The expected image pull latency for the cached container image should be significantly reduced, regardless of image size.

Use GKE Standard

To create a GKE Standard cluster and a node pool, complete the following instructions, choosing either the Images or Data tab based on whether you want to preload container images or preload data onto the secondary boot disk:

Images

To configure a secondary boot disk, either use the Google Cloud CLI or Terraform:

gcloud

  1. Create a GKE Standard cluster with image streaming enabled:

    gcloud container clusters create CLUSTER_NAME \
        --location=LOCATION \
        --cluster-version=VERSION \
        --enable-image-streaming
    

    Replace the following:

    • CLUSTER_NAME: the name of your cluster.
    • LOCATION: the cluster location.
    • VERSION: the GKE version to use. The GKE version must be 1.28.3-gke.1067000 or later.
  2. Create a node pool with a secondary boot disk in the same project:

    gcloud container node-pools create NODE_POOL_NAME \
    --cluster=CLUSTER_NAME \
    --location LOCATION \
    --enable-image-streaming \
    --secondary-boot-disk=disk-image=global/images/DISK_IMAGE_NAME,mode=CONTAINER_IMAGE_CACHE
    

    Replace the following:

    • NODE_POOL_NAME: the name of the node pool.
    • CLUSTER_NAME: the name of the existing cluster.
    • LOCATION: the compute zone or zones separated by comma of the cluster.
    • DISK_IMAGE_NAME: the name of your disk image.

    To create a node pool with a secondary boot disk from the disk image in a different project, complete the steps in Use a secondary boot disk in a different project.

  3. Add a nodeSelector to your Pod template:

    nodeSelector:
        cloud.google.com/gke-nodepool: NODE_POOL_NAME
    
  4. Confirm that the secondary boot disk cache is in use:

    kubectl get events --all-namespaces
    

    The output is similar to the following:

    75s       Normal      SecondaryDiskCachin
    node/gke-pd-cache-demo-default-pool-75e78709-zjfm Image
    gcr.io/k8s-staging-jobsejt/pytorch-mnist:latest is backed by secondary disk cache
    
  5. Check the image pull latency by running the following command:

    kubectl describe pod POD_NAME
    

    Replace POD_NAME with the name of the Pod.
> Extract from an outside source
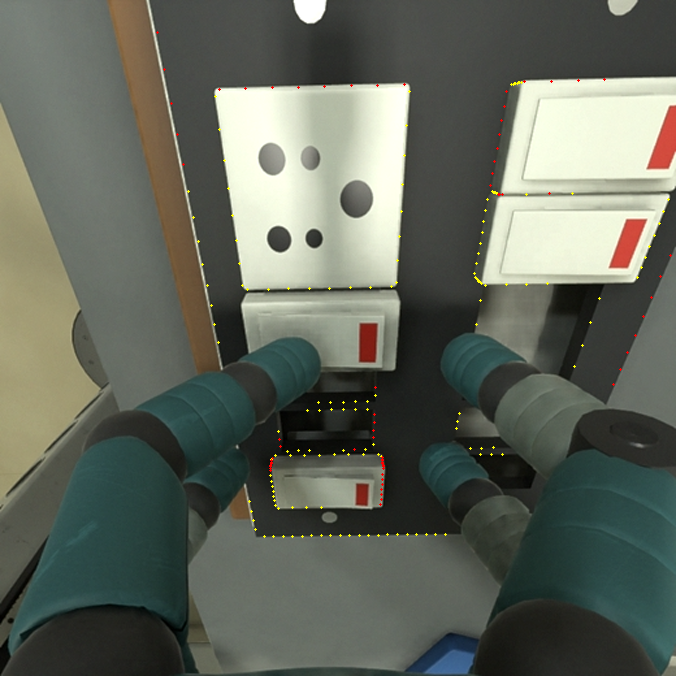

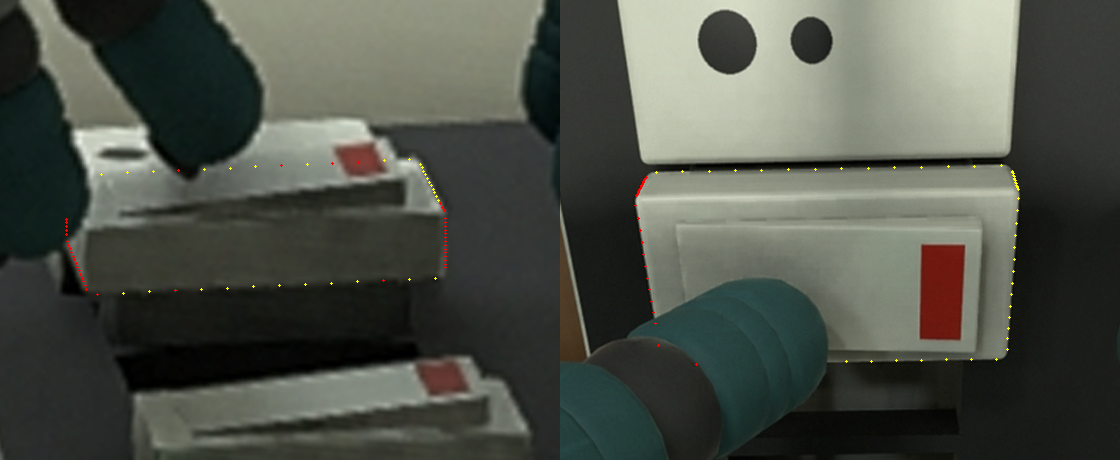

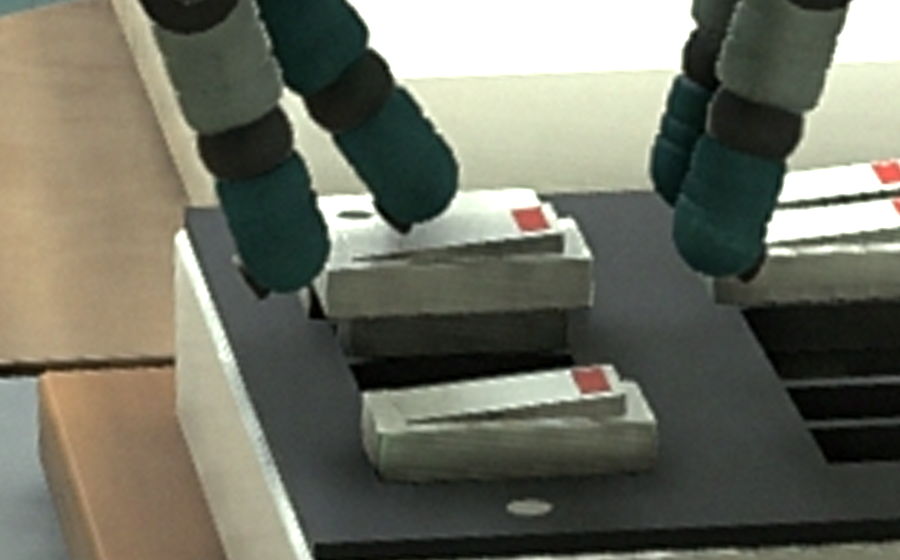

    The output is similar to following:

    …
      Normal  Pulled     15m   kubelet            Successfully pulled image "docker.io/library/nginx:latest" in 0.879149587s
    …
    

The expected image pull latency for the cached container image should be no more than a few seconds, regardless of image size.

Terraform

  1. To create a cluster with the default node pool using Terraform, refer to the following example:

    resource "google_container_cluster" "default" {
      name               = "default"
      location           = "us-central1-a"
      initial_node_count = 1
      # Set `min_master_version` because secondary_boot_disks require GKE 1.28.3-gke.106700 or later.
      min_master_version = "1.28"
      # Setting `deletion_protection` to `true` would prevent
      # accidental deletion of this instance using Terraform.
      deletion_protection = false
    }
  2. Create a node pool with a secondary boot disk in the same project:

    resource "google_container_node_pool" "secondary-boot-disk-container" {
      name               = "secondary-boot-disk-container"
      location           = "us-central1-a"
      cluster            = google_container_cluster.default.name
      initial_node_count = 1
    
      node_config {
        machine_type = "e2-medium"
        image_type   = "COS_CONTAINERD"
        gcfs_config {
          enabled = true
        }
        secondary_boot_disks {
          disk_image = ""
          mode       = "CONTAINER_IMAGE_CACHE"
        }
      }
    }

    To learn more about using Terraform, see Terraform support for GKE.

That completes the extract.